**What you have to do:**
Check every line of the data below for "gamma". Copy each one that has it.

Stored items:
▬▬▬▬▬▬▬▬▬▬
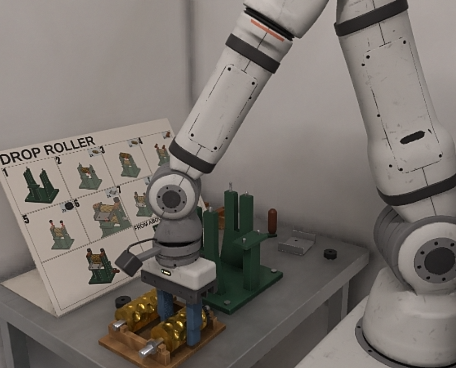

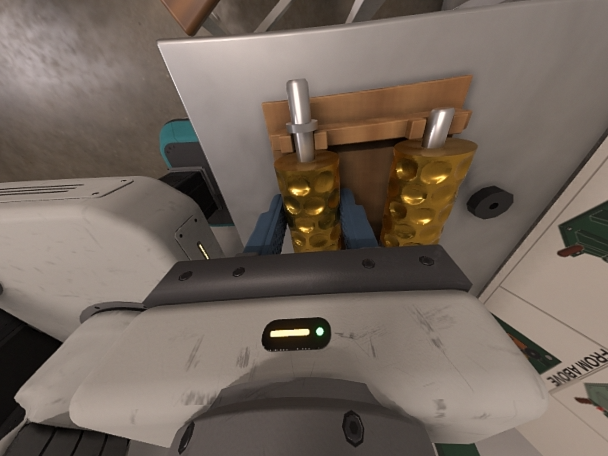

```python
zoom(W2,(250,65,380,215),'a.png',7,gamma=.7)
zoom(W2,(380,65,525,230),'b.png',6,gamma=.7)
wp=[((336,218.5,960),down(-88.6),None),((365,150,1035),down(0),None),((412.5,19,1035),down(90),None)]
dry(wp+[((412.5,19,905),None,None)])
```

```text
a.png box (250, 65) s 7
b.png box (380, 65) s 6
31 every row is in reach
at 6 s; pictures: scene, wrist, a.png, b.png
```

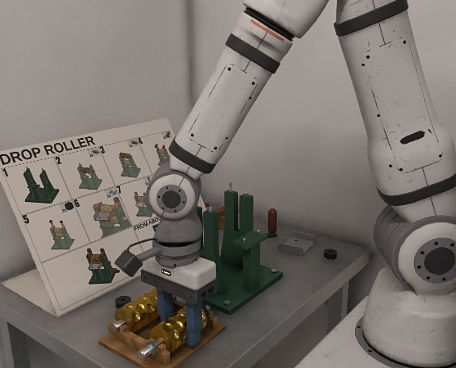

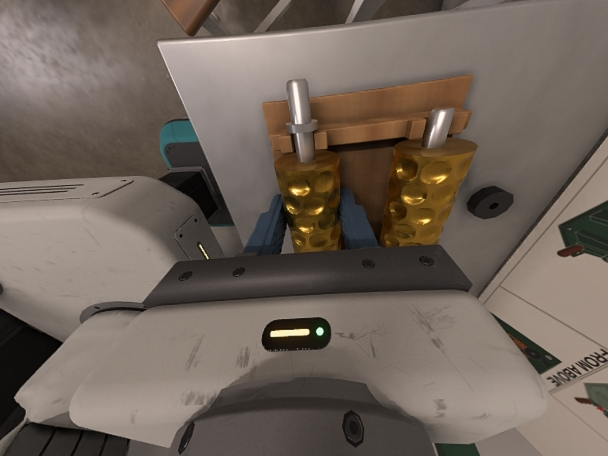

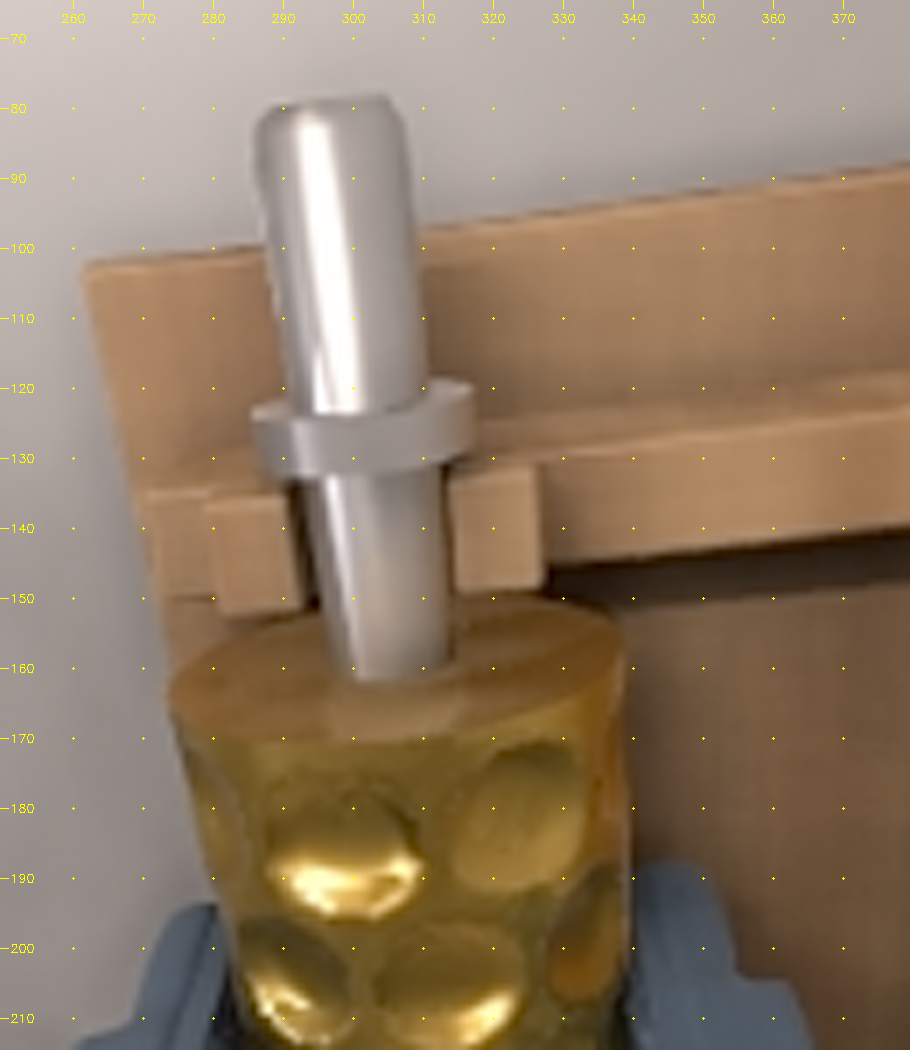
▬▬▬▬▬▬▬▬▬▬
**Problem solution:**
zoom(W2,(250,65,380,215),'a.png',7,gamma=.7)
zoom(W2,(380,65,525,230),'b.png',6,gamma=.7)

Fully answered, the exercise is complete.